The Caterpillar

Tre Nowaczynski
March 1, 2016

Monday, February 29th, 2016 23:32


Alhamar, Granada

              The month of February has come to an abrupt end, its quadrennial bonus day (Happy Birthday sis) only blended into the blur. I have learned a lot in an astonishingly short amount of time, both academically and personally. Every moment has been a learning experience, especially the time spent outside of the classroom, thrown into the fire of reality and speaking in (gasp) another language. I’ve enjoyed myself, participating in different events, going to different restaurants, spending time with different people, and most of all trying new things. Looking back on my short time here I realize that my appetite for knowledge is insatiable, observing new subtleties every day ranging from the way people present themselves, organize space, and behave in public to the organization of stores and neighborhoods. I find myself perpetually making comparisons to my life in the US, as if either of these is the norm. I can imagine that I will be more shocked when I return (I don’t want to but I will…) because I will have a preconceived notion of what to expect. Here it feels as if every day I am expecting surprises and challenges, which feels great. Continuing on this quest to satisfy my thirst for knowledge, I hope to integrate more and more into the community, helping me evolve into a true Granadino.  

              As this was the first long weekend that we have had at IES Abroad, many of my classmates took trips across Europe and out of Andalusia leaving me behind in Granada. Fortunately I was visited by Macalester friends visiting from other countries, forcing me to show off how much I really know about this city. It felt good to talk about the history of the city, explain social norms, and lead excursions to restaurants all over (without Google maps!!). And at the end of this break I opted to travel fairly local instead, visiting the caves of Nerja and a nearby beach and hiking trail (amazing). I will say that I am stunned at how easy it is to travel here. Despite my inherent distrust of technology, it has yet to fail me in terms of intra-city bus navigation, giving rise to incredible (and cheap) weekend trips in the surrounding villages. My only inhibition is that I may be falling too deeply in love with Andalusia, making me more likely to deny other trips around Europe. While this may not be a bad thing (this is my bank account speaking), I do hope to continue having new and exciting experiences and capitalizing on all of the opportunities that I truly want to engage with.
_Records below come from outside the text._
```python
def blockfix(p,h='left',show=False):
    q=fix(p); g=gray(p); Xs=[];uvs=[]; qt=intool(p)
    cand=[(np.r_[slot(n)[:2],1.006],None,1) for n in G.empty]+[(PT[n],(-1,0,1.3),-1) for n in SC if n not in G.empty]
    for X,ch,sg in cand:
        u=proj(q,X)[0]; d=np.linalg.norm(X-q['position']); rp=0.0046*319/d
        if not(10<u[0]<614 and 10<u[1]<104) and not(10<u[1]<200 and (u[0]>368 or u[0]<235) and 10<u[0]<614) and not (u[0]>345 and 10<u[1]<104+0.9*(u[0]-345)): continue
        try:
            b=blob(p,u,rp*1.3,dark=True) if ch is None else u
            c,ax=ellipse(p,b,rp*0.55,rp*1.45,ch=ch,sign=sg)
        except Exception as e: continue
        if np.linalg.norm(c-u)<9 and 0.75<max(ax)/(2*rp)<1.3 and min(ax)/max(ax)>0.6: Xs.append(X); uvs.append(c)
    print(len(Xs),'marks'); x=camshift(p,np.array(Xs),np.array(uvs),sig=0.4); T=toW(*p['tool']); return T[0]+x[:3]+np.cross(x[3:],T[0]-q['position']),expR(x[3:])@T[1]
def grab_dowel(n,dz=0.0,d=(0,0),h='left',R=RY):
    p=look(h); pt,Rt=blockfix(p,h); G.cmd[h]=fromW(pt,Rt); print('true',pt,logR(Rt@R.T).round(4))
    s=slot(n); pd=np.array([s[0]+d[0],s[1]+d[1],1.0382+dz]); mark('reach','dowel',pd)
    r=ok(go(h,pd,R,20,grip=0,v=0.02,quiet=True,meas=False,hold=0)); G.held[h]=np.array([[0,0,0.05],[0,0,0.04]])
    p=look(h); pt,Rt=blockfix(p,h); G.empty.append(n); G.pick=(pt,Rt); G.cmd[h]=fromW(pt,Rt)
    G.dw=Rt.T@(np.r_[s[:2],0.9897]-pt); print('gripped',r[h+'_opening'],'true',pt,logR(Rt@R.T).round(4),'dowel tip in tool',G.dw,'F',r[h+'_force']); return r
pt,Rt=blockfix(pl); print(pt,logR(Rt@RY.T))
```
[I really hope this one didn’t bore you, I tried to be as straight forward as possible]


              I have really appreciated this experience as a whole. From my living situation to my classes, I feel as if this program is tailored to me. On top of that, I am still challenging myself although it just feels like a lot of fun. Even though I stated just last week that settling into a routine has been nice, I realize that if I want to get even more out of this experience I will have to break that schedule every now and again. This type of approach often makes me seem like some type of loner or recluse, but I am honestly just finding a balance between developing connections, practicing language skills, and learning about myself as well as the world around me. After speaking with my visiting friends however, I am aware that I am extraordinarily lucky/blessed/privileged to be in a situation that suits me. While that this may not be the case for everybody, help will always be there, for those who need it most (even I’m groaning at that… but it’s true). You don’t have to be alone during this experience. At least here, I feel that I am surrounded by friends, acquaintances and strangers alike who I can talk to, who I can ask for help for anything. This comfortability has been the key to this experience. Feeling confident enough in my environment to be able to branch out and do whatever it is that I need or want to do. If you are struggling: help can be much closer than it appears. We have the ability to reach out to not only those within our city, but those within other programs, countries, and continents. I encourage anybody within earshot of this blog who has had a study abroad experience, is currently studying abroad, wants to study abroad, or is just a little bit curious to reach out to a friend (or a stranger if you’re feeling bold) and let them know how you’re doing and check in to see how they’re doing. We don’t have to do this alone, and that is something that can be applied to more than a study abroad experience.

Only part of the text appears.